If they come out now, maybe she’ll be able to deal with them as effectively as she’s dealt with Jason. Whoever they are, they’ve lost the element of surprise.

Jason texted once more. I hope I’ll make you proud.

“Jesus,” she whispers.

Proud. What could Jason have planned to do to her in her own house that would make this monster proud?

Later, around evening time, the Savior texted, She’s on her way back.
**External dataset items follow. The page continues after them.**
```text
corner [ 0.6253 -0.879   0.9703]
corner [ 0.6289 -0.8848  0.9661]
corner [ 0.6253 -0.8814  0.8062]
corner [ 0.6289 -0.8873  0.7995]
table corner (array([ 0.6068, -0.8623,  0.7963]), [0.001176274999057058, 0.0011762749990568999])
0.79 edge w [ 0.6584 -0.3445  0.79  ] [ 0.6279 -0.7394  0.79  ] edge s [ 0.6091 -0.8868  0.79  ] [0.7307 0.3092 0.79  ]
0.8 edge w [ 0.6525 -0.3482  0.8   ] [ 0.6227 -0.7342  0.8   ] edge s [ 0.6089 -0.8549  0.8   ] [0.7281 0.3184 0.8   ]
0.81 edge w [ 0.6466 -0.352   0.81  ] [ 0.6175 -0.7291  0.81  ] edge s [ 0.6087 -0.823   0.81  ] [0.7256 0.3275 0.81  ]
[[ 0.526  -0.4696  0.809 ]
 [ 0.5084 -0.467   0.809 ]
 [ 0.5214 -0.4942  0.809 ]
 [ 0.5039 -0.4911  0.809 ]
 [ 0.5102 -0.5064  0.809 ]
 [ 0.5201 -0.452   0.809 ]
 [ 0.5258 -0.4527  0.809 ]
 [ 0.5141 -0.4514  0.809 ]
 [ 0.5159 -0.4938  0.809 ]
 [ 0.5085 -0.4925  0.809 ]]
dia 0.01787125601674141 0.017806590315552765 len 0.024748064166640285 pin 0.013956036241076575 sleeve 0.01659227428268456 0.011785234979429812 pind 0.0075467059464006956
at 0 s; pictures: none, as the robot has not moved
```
The text was sent at almost the exact time she left Dylan. She scans her memory for any lurkers outside his office. The bikers, maybe. Were the bikers a part of Jason’s plan? Did that even make sense?

She dials the number.

There’s an answer after three rings.

“I said no calls.”

The breath doesn’t leave her; instead it’s as if the air inside her lungs simply ceases to exist. Like the last breath she took was some childish idea she was foolish to put faith in. She wants to say his name, but now she wonders if it even is his name. If anything he’s told her about himself is true. If a single word he shared in that cramped second-floor office that smelled of coffee from the AA meetings downstairs was anything more than a prelude to this night.

“You’re the Savior,” she hears herself say.

“Charley?”

“You told Jason where I lived. You helped him break into my house.”

“Charley, I need you to listen to—”

“Go to hell.”

“I need you to tell me how you’re feeling.”

“Are you kidding? Are you fucking kidding me? You’re gonna try to be my therapist now?”